Our aim is twofold. (i) To study if this theorem also holds for cosmological horizons of homogeneous and isotropic universes; and (ii) to explore whether the holographic principle [10, 11] is uphold (for an ample discussion of this principle see Bousso [12]). Thus far, the latter is not very precisely established. Loosely speaking, it asserts that the physics in a region limited by a causal horizon surface gets reflected on that surface. Here, we shall content ourselves by seeing whether the value of the energy of the region enclosed by the causal surface coincides with the value of the energy associated to that surface. If they coincide, it seems reasonable to think that, at least up to some extent, the holographic principle is satisfied. In addition to that, we find a relationship between the metric of the gravitational field and the partition function of the system.

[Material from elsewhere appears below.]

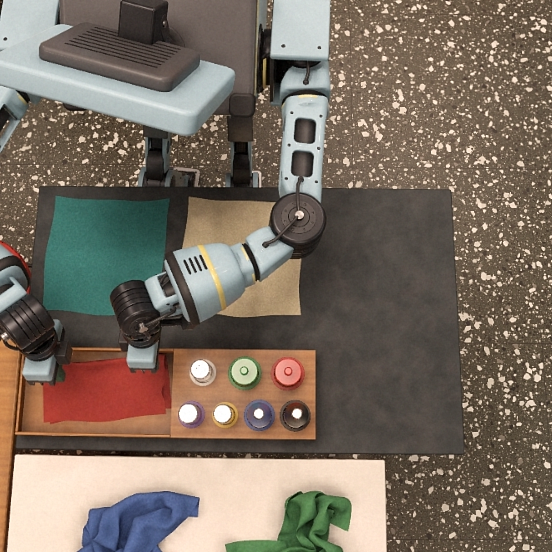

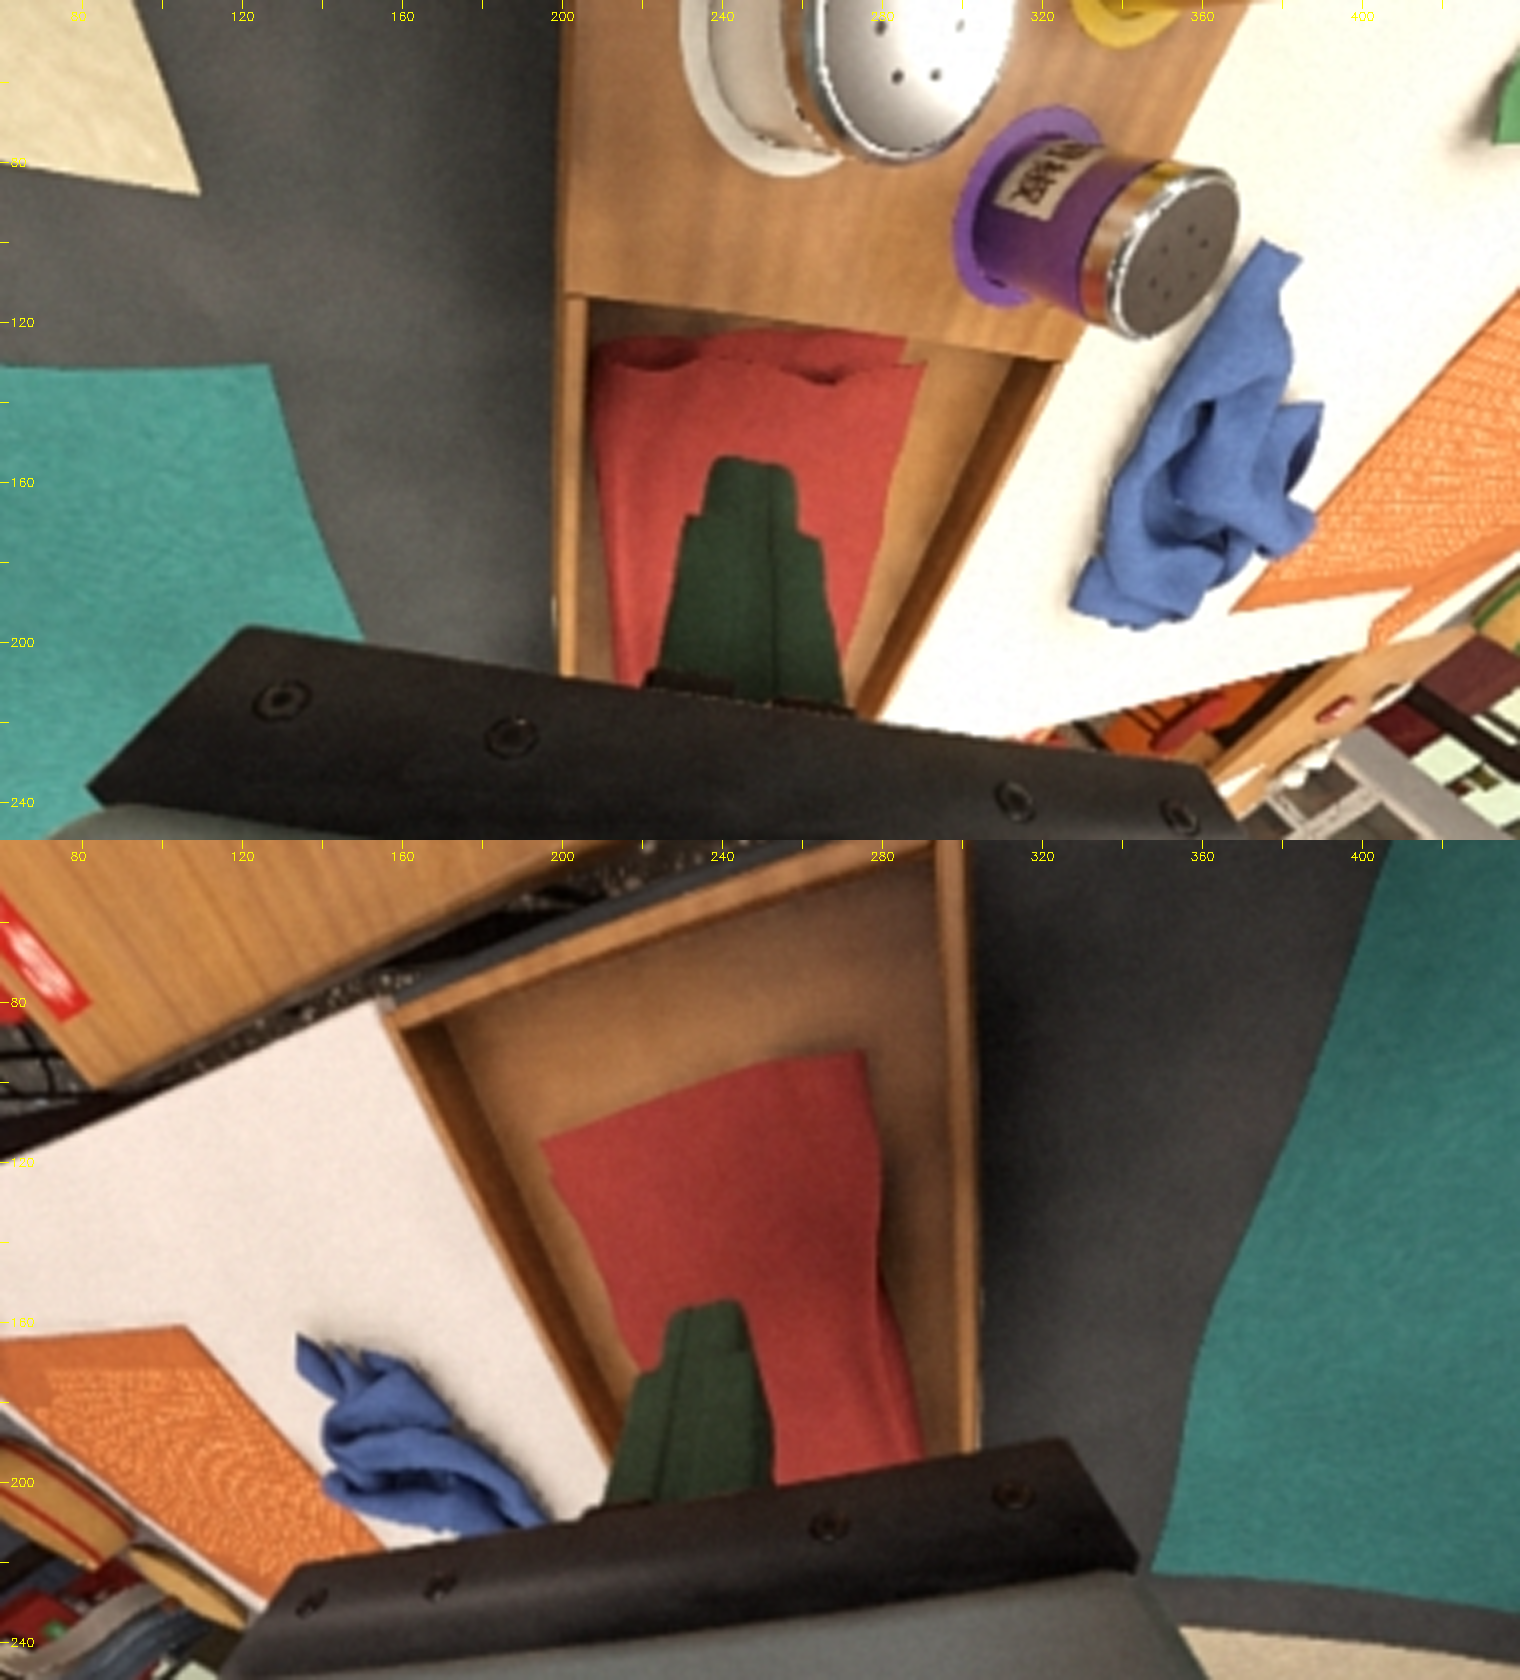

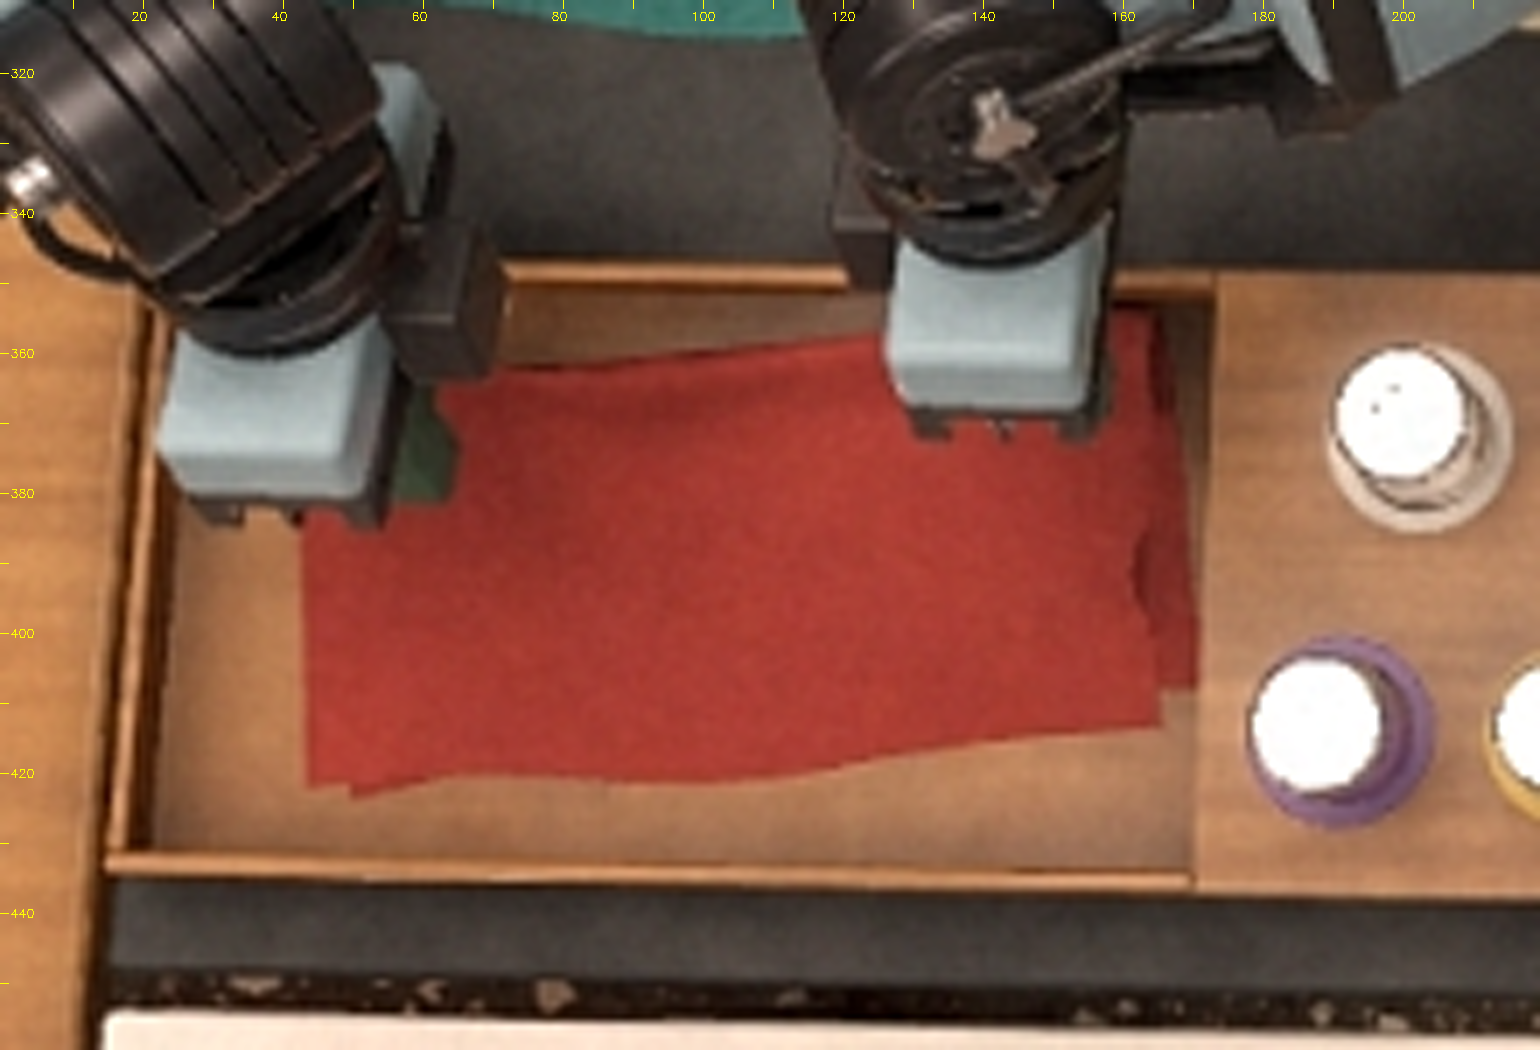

Before going any further, it is worthwhile to recall that the number of degrees of freedom of the horizon and the entropy are usually assumed to be proportional to the area of the horizon (more specifically, $\mathcal{N}=\mathcal{A}/{\ell }_{\mathit{pl}}^2$, where ${\ell }_{\mathit{pl}}$ is Planck’s length and $S=k_B\mathcal{A}/4$ the entropy). Hence, one may think that Euler’s relation, $\mathcal{E}=TS$ [13] automatically justifies the theorem. However, this is not true because the validity of aforesaid relation, which rests on the assumption that the entropy is a homogeneous first-order function of energy, fails in the case of both, black holes and cosmological horizons. So, we shall not resort to Euler’s relation.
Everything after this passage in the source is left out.